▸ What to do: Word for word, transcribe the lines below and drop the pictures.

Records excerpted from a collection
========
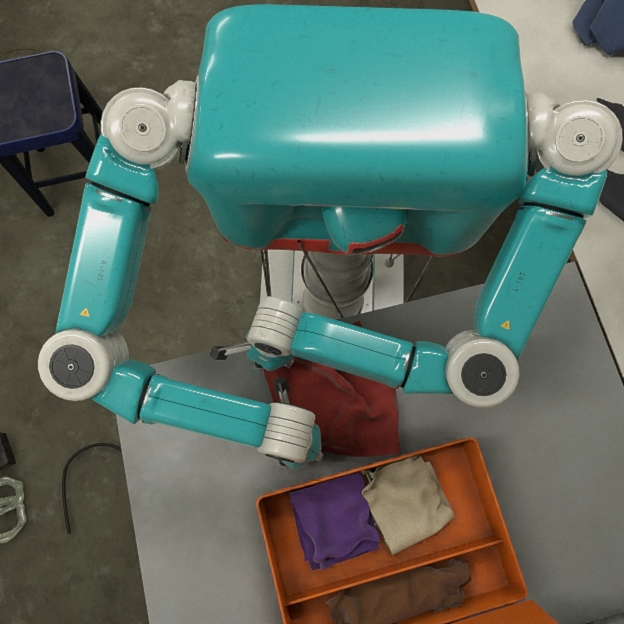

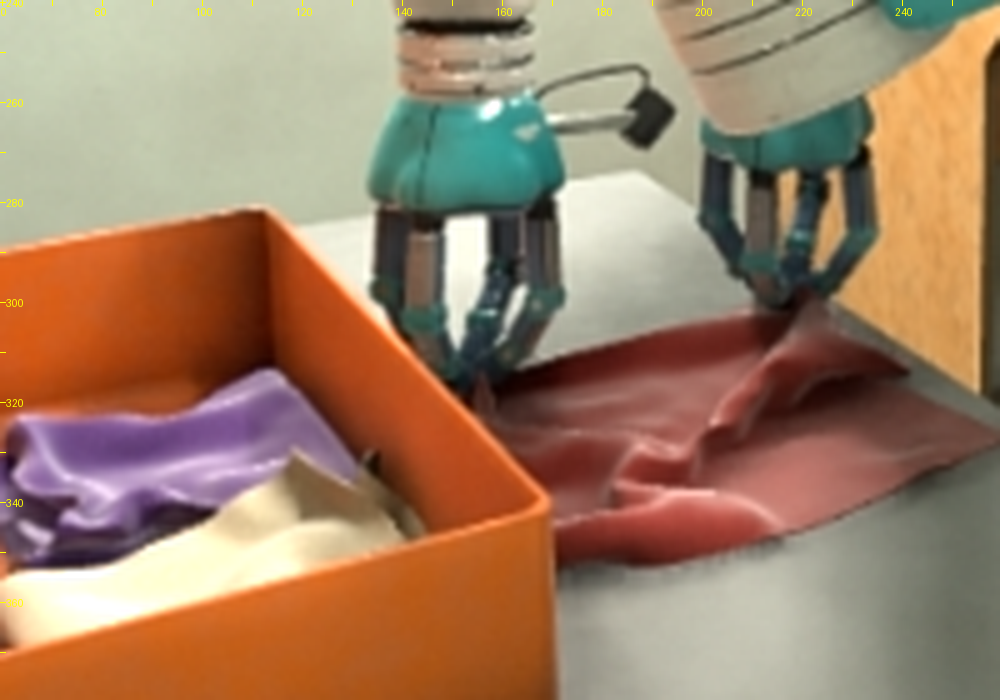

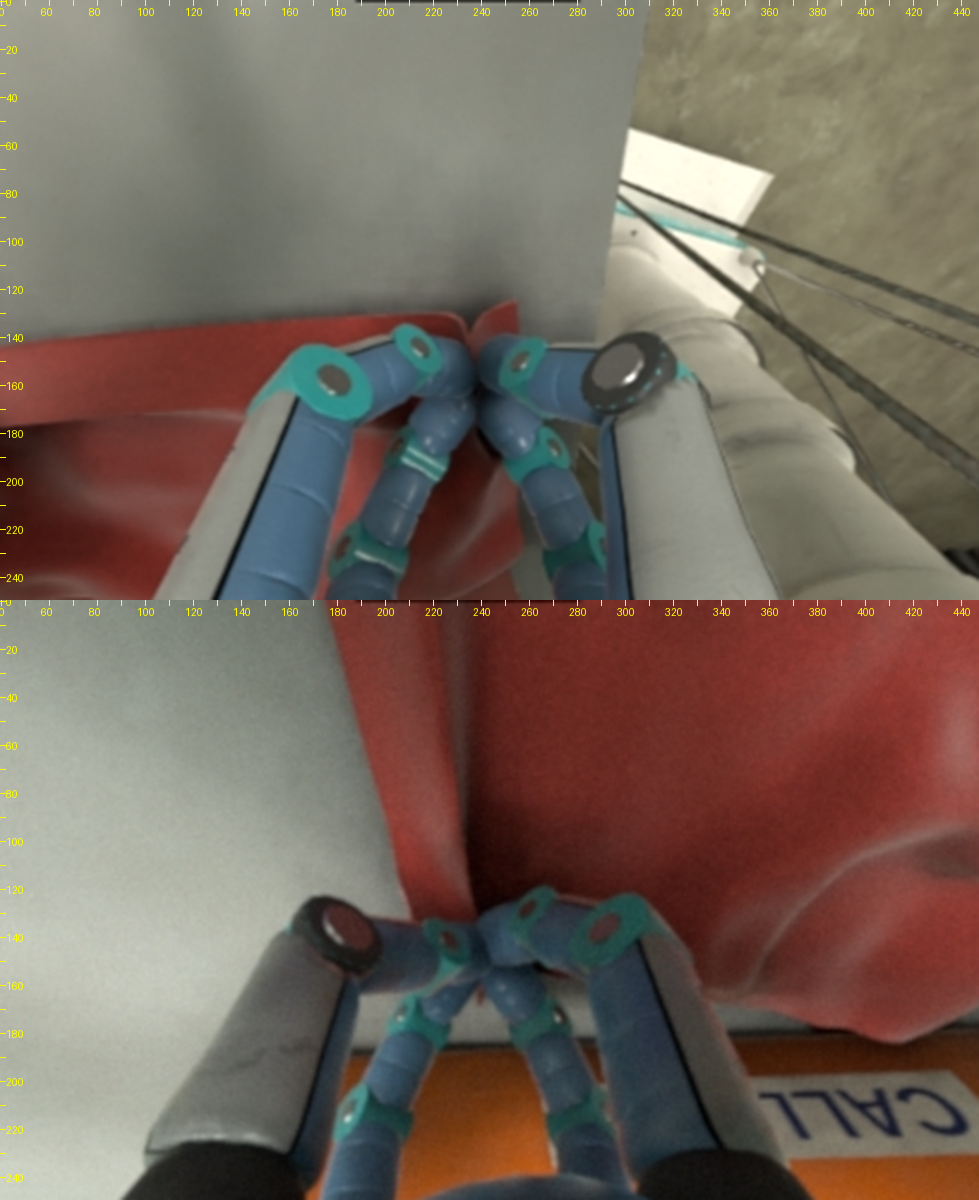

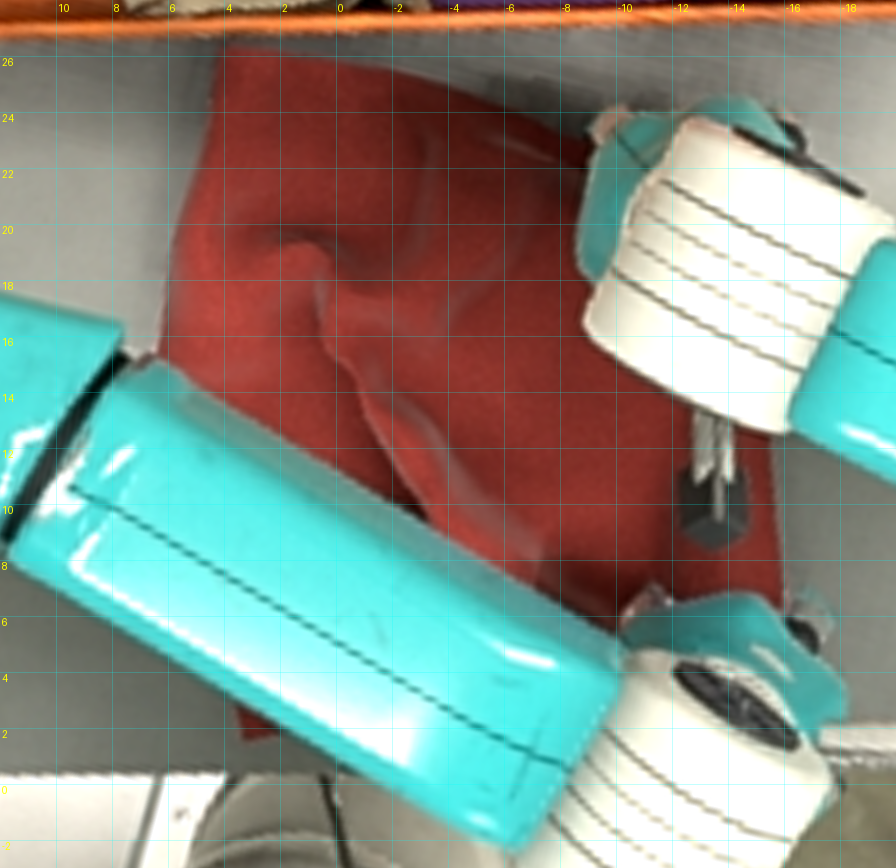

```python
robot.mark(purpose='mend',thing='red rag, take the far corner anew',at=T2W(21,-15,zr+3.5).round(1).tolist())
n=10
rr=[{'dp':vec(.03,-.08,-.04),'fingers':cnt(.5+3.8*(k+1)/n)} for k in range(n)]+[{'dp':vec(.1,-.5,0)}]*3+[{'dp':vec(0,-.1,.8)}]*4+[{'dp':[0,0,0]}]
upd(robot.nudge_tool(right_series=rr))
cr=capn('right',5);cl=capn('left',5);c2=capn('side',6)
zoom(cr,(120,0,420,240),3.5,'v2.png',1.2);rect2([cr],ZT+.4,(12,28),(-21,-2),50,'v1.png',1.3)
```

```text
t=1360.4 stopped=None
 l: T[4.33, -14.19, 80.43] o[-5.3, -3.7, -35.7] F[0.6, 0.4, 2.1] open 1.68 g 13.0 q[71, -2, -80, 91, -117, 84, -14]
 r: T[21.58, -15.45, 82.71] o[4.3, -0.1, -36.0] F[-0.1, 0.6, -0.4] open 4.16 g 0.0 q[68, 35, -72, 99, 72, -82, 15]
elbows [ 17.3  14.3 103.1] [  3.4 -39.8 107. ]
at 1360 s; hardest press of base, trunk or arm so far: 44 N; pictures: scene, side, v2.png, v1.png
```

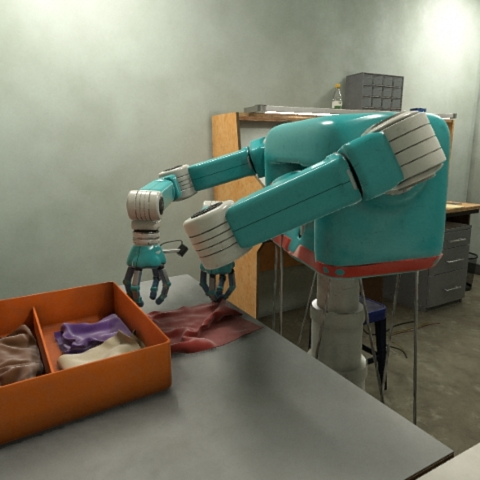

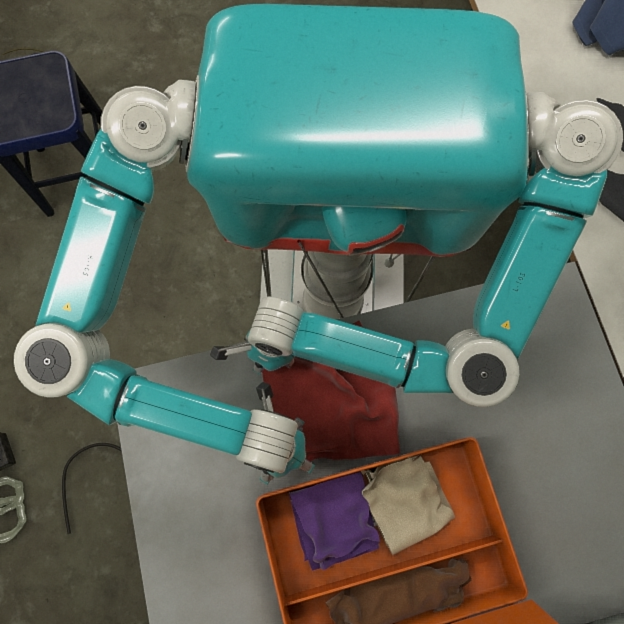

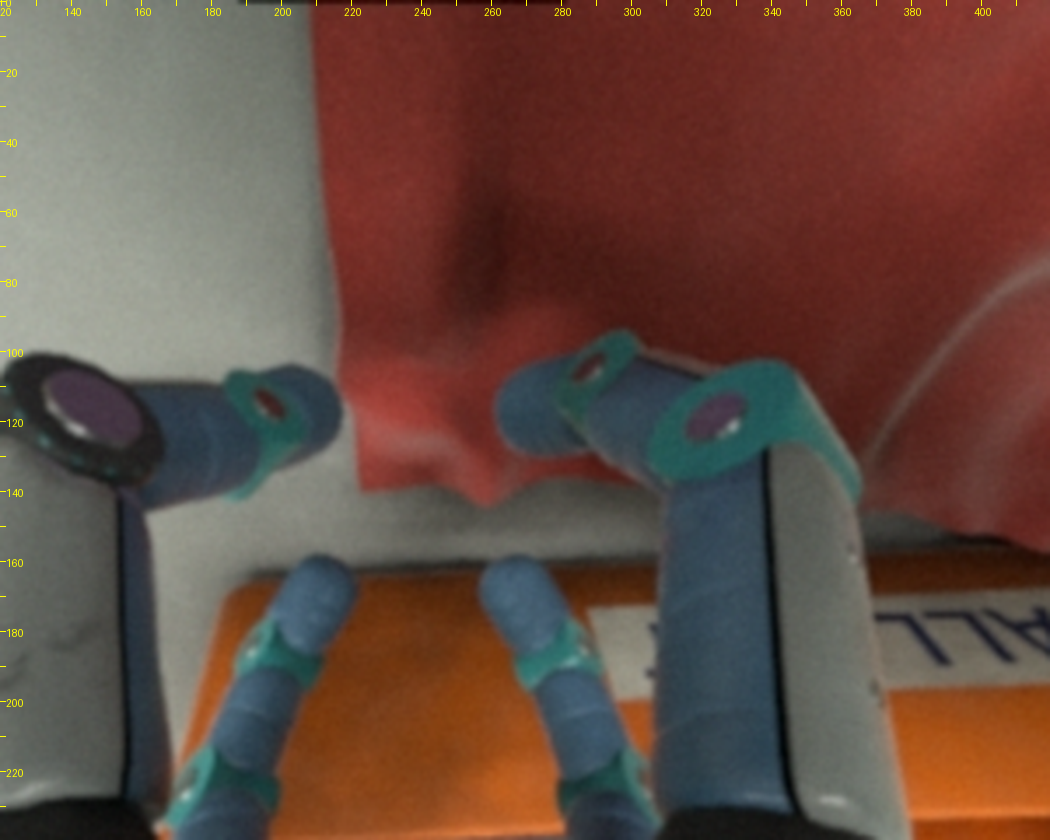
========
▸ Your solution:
```python
robot.mark(purpose='mend',thing='red rag, take the far corner anew',at=T2W(21,-15,zr+3.5).round(1).tolist())
n=10
rr=[{'dp':vec(.03,-.08,-.04),'fingers':cnt(.5+3.8*(k+1)/n)} for k in range(n)]+[{'dp':vec(.1,-.5,0)}]*3+[{'dp':vec(0,-.1,.8)}]*4+[{'dp':[0,0,0]}]
upd(robot.nudge_tool(right_series=rr))
cr=capn('right',5);cl=capn('left',5);c2=capn('side',6)
zoom(cr,(120,0,420,240),3.5,'v2.png',1.2);rect2([cr],ZT+.4,(12,28),(-21,-2),50,'v1.png',1.3)
```

```text
t=1360.4 stopped=None
 l: T[4.33, -14.19, 80.43] o[-5.3, -3.7, -35.7] F[0.6, 0.4, 2.1] open 1.68 g 13.0 q[71, -2, -80, 91, -117, 84, -14]
 r: T[21.58, -15.45, 82.71] o[4.3, -0.1, -36.0] F[-0.1, 0.6, -0.4] open 4.16 g 0.0 q[68, 35, -72, 99, 72, -82, 15]
elbows [ 17.3  14.3 103.1] [  3.4 -39.8 107. ]
at 1360 s; hardest press of base, trunk or arm so far: 44 N; pictures: scene, side, v2.png, v1.png
```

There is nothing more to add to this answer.